Phillies or Giants: Which rotation would you rather have if you were starting a new organization?

Philadelphia Phillies all-star pitcher Roy Oswalt delivers a pitch during first inning San Francisco Giants-Philadelphia Phillies NLCS Championship game two at Citizens Bank Park October 17, 2010. . UPI/John Anderson

So you’re the general manager of the new Las Vegas Craps team and baseball commissioner Bud Selig comes to you with the offer of all offers.

He says, since the Craps are going to struggle this year offensively with a lineup comprised of over-the-hill veterans and unproven rookies, you get your pick of stealing either the Phillies or the Giants’ starting rotation.

“Sweet mother of all that is holy,” you say to Selig. “Those are the best starting rotations in the game!”

“Yes they are, Craps owner,” Selig says. “But you have to choose one right now.”

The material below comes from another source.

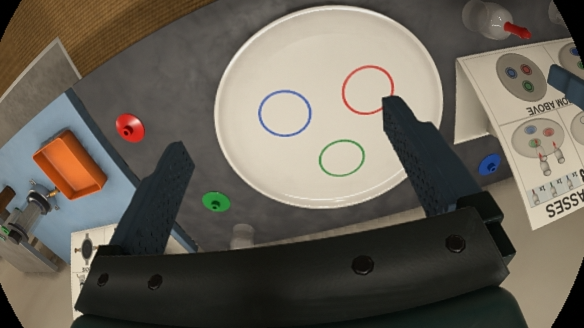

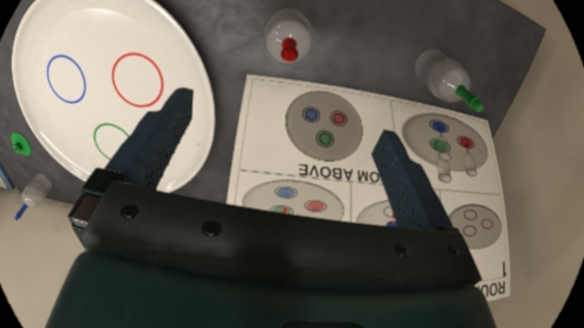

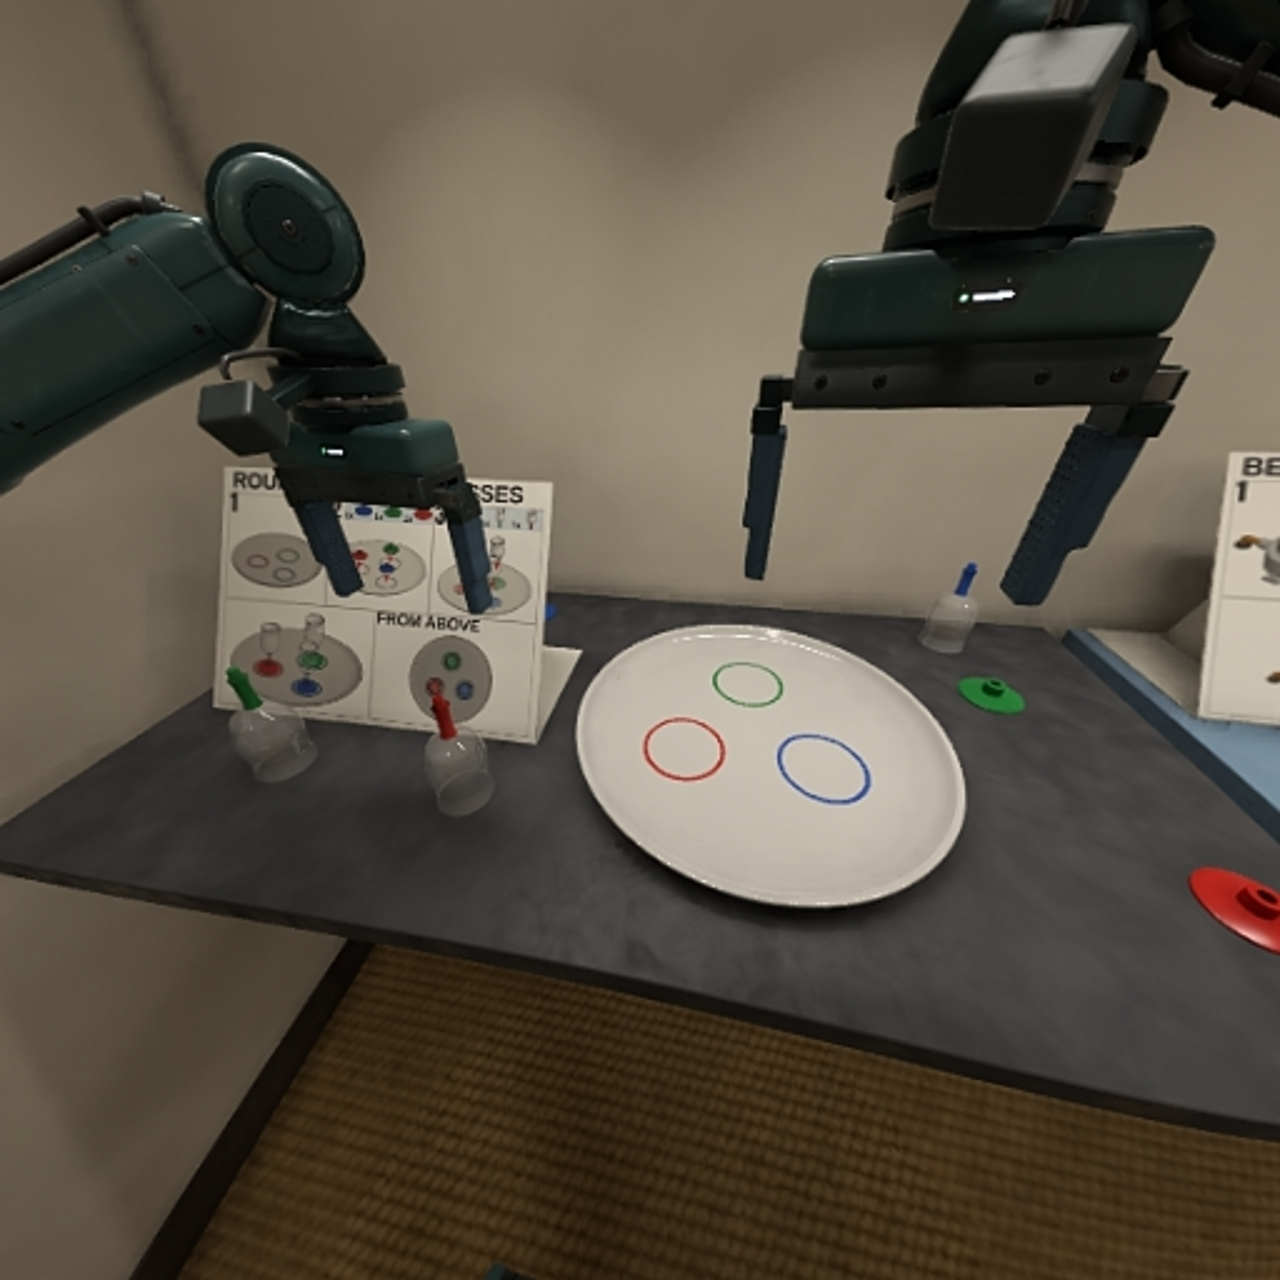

So which rotation would you rather have? Let’s take a look at the deets first.

Philadelphia Phillies

Roy Halladay
Age: 33
Salary: $20 million in 2011; $20 million in 2012; $20 million in 2013; $20 million option in 2014.
Career Stats: 169-86, 1,714 Ks, 3.32 ERA, 58 complete games, 19 shutouts
Accolades: Two-time Cy Young winner, two-time wins champion, seven-time All-Star.

Cliff Lee
Age: 32
Salary: $11 million 2011; $21.5 million in 2012; $25 million from 2013-2015.
Career Stats: 102-61, 3.85 ERA, 1,085 Ks
Accolades: Cy Young winner, two-time All-Star, 7-2 postseason record, 2.13 postseason ERA.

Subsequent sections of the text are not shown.